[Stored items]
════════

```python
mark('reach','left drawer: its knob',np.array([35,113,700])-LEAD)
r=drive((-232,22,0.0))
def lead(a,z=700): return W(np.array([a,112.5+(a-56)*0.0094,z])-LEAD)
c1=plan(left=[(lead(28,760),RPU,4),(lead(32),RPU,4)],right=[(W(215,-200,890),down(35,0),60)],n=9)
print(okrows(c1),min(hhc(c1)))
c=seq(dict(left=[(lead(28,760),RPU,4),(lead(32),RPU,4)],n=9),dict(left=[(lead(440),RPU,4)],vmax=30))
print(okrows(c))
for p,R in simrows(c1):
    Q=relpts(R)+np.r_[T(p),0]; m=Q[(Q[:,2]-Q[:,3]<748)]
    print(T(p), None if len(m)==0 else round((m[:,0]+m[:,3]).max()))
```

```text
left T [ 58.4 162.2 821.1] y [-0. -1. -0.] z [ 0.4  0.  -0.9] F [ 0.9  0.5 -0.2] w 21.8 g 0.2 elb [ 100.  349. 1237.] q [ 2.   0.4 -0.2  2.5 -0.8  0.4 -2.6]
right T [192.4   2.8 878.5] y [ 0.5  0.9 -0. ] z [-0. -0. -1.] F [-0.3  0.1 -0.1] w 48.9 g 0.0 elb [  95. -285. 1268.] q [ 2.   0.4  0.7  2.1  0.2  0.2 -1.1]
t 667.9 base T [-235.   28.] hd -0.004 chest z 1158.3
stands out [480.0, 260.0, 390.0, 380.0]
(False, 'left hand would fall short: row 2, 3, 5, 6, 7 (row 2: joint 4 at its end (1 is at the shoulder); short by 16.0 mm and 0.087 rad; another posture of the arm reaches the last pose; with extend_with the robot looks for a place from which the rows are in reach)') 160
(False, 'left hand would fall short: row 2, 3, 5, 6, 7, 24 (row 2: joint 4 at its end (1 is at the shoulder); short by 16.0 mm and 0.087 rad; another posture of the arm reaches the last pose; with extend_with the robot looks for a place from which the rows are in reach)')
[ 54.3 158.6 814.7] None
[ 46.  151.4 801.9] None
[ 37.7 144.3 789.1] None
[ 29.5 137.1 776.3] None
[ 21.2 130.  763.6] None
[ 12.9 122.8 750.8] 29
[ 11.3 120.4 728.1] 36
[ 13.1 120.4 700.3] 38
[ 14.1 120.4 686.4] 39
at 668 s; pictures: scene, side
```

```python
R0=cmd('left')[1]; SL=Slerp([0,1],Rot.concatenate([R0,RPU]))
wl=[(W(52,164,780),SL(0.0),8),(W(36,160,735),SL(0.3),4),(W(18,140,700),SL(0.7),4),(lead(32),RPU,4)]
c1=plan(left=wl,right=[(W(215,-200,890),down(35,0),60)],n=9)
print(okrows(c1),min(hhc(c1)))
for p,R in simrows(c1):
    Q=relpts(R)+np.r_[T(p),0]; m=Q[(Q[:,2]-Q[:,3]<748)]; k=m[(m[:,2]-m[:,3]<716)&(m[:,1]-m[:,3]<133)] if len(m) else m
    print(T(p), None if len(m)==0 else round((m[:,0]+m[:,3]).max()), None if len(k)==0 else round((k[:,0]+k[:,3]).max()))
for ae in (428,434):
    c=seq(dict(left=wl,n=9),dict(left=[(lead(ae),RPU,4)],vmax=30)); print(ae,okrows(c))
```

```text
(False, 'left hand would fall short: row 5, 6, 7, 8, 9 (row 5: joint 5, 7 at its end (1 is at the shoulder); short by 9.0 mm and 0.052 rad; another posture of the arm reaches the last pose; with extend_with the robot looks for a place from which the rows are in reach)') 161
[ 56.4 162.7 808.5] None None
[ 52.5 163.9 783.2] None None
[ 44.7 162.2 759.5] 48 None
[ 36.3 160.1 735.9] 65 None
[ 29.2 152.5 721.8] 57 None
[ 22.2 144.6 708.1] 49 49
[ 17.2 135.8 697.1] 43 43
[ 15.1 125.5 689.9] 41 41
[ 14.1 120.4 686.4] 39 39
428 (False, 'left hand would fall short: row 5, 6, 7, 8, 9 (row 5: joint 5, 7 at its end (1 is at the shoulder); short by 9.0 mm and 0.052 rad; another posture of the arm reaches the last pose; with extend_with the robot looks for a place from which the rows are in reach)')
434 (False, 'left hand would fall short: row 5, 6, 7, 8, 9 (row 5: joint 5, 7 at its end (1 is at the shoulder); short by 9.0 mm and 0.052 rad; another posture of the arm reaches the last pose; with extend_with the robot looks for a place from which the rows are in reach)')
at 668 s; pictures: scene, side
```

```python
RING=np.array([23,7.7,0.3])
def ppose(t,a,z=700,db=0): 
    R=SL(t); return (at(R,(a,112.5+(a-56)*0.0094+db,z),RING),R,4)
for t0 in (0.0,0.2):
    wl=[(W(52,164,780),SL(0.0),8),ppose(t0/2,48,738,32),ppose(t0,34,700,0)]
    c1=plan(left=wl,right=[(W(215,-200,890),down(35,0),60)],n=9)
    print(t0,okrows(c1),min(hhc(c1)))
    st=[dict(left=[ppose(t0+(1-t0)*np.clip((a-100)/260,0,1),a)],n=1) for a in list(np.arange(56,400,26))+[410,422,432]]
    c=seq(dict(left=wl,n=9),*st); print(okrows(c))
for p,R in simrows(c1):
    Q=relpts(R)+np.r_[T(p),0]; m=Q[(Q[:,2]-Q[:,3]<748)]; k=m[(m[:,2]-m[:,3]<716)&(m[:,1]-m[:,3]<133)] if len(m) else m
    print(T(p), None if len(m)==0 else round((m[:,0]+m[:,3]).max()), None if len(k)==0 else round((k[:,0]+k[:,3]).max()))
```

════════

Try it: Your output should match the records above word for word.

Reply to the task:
```python
mark('reach','left drawer: its knob',np.array([35,113,700])-LEAD)
r=drive((-232,22,0.0))
def lead(a,z=700): return W(np.array([a,112.5+(a-56)*0.0094,z])-LEAD)
c1=plan(left=[(lead(28,760),RPU,4),(lead(32),RPU,4)],right=[(W(215,-200,890),down(35,0),60)],n=9)
print(okrows(c1),min(hhc(c1)))
c=seq(dict(left=[(lead(28,760),RPU,4),(lead(32),RPU,4)],n=9),dict(left=[(lead(440),RPU,4)],vmax=30))
print(okrows(c))
for p,R in simrows(c1):
    Q=relpts(R)+np.r_[T(p),0]; m=Q[(Q[:,2]-Q[:,3]<748)]
    print(T(p), None if len(m)==0 else round((m[:,0]+m[:,3]).max()))
```

```text
left T [ 58.4 162.2 821.1] y [-0. -1. -0.] z [ 0.4  0.  -0.9] F [ 0.9  0.5 -0.2] w 21.8 g 0.2 elb [ 100.  349. 1237.] q [ 2.   0.4 -0.2  2.5 -0.8  0.4 -2.6]
right T [192.4   2.8 878.5] y [ 0.5  0.9 -0. ] z [-0. -0. -1.] F [-0.3  0.1 -0.1] w 48.9 g 0.0 elb [  95. -285. 1268.] q [ 2.   0.4  0.7  2.1  0.2  0.2 -1.1]
t 667.9 base T [-235.   28.] hd -0.004 chest z 1158.3
stands out [480.0, 260.0, 390.0, 380.0]
(False, 'left hand would fall short: row 2, 3, 5, 6, 7 (row 2: joint 4 at its end (1 is at the shoulder); short by 16.0 mm and 0.087 rad; another posture of the arm reaches the last pose; with extend_with the robot looks for a place from which the rows are in reach)') 160
(False, 'left hand would fall short: row 2, 3, 5, 6, 7, 24 (row 2: joint 4 at its end (1 is at the shoulder); short by 16.0 mm and 0.087 rad; another posture of the arm reaches the last pose; with extend_with the robot looks for a place from which the rows are in reach)')
[ 54.3 158.6 814.7] None
[ 46.  151.4 801.9] None
[ 37.7 144.3 789.1] None
[ 29.5 137.1 776.3] None
[ 21.2 130.  763.6] None
[ 12.9 122.8 750.8] 29
[ 11.3 120.4 728.1] 36
[ 13.1 120.4 700.3] 38
[ 14.1 120.4 686.4] 39
at 668 s; pictures: scene, side
```

```python
R0=cmd('left')[1]; SL=Slerp([0,1],Rot.concatenate([R0,RPU]))
wl=[(W(52,164,780),SL(0.0),8),(W(36,160,735),SL(0.3),4),(W(18,140,700),SL(0.7),4),(lead(32),RPU,4)]
c1=plan(left=wl,right=[(W(215,-200,890),down(35,0),60)],n=9)
print(okrows(c1),min(hhc(c1)))
for p,R in simrows(c1):
    Q=relpts(R)+np.r_[T(p),0]; m=Q[(Q[:,2]-Q[:,3]<748)]; k=m[(m[:,2]-m[:,3]<716)&(m[:,1]-m[:,3]<133)] if len(m) else m
    print(T(p), None if len(m)==0 else round((m[:,0]+m[:,3]).max()), None if len(k)==0 else round((k[:,0]+k[:,3]).max()))
for ae in (428,434):
    c=seq(dict(left=wl,n=9),dict(left=[(lead(ae),RPU,4)],vmax=30)); print(ae,okrows(c))
```

```text
(False, 'left hand would fall short: row 5, 6, 7, 8, 9 (row 5: joint 5, 7 at its end (1 is at the shoulder); short by 9.0 mm and 0.052 rad; another posture of the arm reaches the last pose; with extend_with the robot looks for a place from which the rows are in reach)') 161
[ 56.4 162.7 808.5] None None
[ 52.5 163.9 783.2] None None
[ 44.7 162.2 759.5] 48 None
[ 36.3 160.1 735.9] 65 None
[ 29.2 152.5 721.8] 57 None
[ 22.2 144.6 708.1] 49 49
[ 17.2 135.8 697.1] 43 43
[ 15.1 125.5 689.9] 41 41
[ 14.1 120.4 686.4] 39 39
428 (False, 'left hand would fall short: row 5, 6, 7, 8, 9 (row 5: joint 5, 7 at its end (1 is at the shoulder); short by 9.0 mm and 0.052 rad; another posture of the arm reaches the last pose; with extend_with the robot looks for a place from which the rows are in reach)')
434 (False, 'left hand would fall short: row 5, 6, 7, 8, 9 (row 5: joint 5, 7 at its end (1 is at the shoulder); short by 9.0 mm and 0.052 rad; another posture of the arm reaches the last pose; with extend_with the robot looks for a place from which the rows are in reach)')
at 668 s; pictures: scene, side
```

```python
RING=np.array([23,7.7,0.3])
def ppose(t,a,z=700,db=0): 
    R=SL(t); return (at(R,(a,112.5+(a-56)*0.0094+db,z),RING),R,4)
for t0 in (0.0,0.2):
    wl=[(W(52,164,780),SL(0.0),8),ppose(t0/2,48,738,32),ppose(t0,34,700,0)]
    c1=plan(left=wl,right=[(W(215,-200,890),down(35,0),60)],n=9)
    print(t0,okrows(c1),min(hhc(c1)))
    st=[dict(left=[ppose(t0+(1-t0)*np.clip((a-100)/260,0,1),a)],n=1) for a in list(np.arange(56,400,26))+[410,422,432]]
    c=seq(dict(left=wl,n=9),*st); print(okrows(c))
for p,R in simrows(c1):
    Q=relpts(R)+np.r_[T(p),0]; m=Q[(Q[:,2]-Q[:,3]<748)]; k=m[(m[:,2]-m[:,3]<716)&(m[:,1]-m[:,3]<133)] if len(m) else m
    print(T(p), None if len(m)==0 else round((m[:,0]+m[:,3]).max()), None if len(k)==0 else round((k[:,0]+k[:,3]).max()))
```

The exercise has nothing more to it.